Li John, De Anindya, Ketchum Kathy, Fagnan L J, Haxby Dean G, Thomas Ann
Divisons of Epidemiology and Community Health, University of Minnesota, USA.
Fam Med. 2009 Mar;41(3):182-7.
Antibiotic resistance is a growing problem that complicates the treatment of various illnesses. This study analyzes Medicaid encounter data to (1) determine antibiotic prescribing rates for common respiratory tract infections in Oregon and (2) assess the effect of receiving an antibiotic at an index visit on whether there was a return visit within 30 days.

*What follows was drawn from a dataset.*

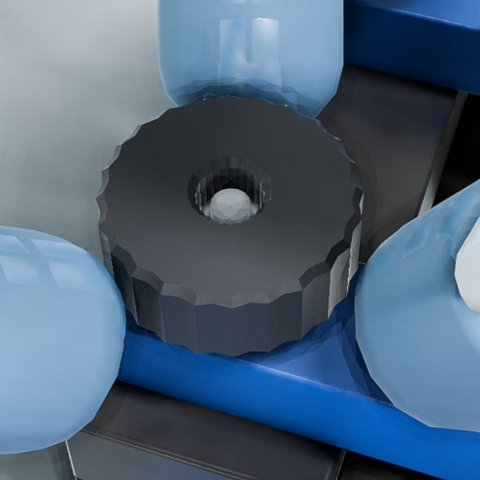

Subjects included in this study were Medicaid patients in Oregon between 2001--2003 who were enrolled in Medicaid for a full year and were diagnosed with an upper respiratory tract infection, including bronchitis, sinusitis, acute otitis media (AOM), pharyngitis, and upper respiratory infections (URIs). Claims data were analyzed to determine receipt of an antibiotic within 3 days of the initial visit and if there was a return visit within 30 days.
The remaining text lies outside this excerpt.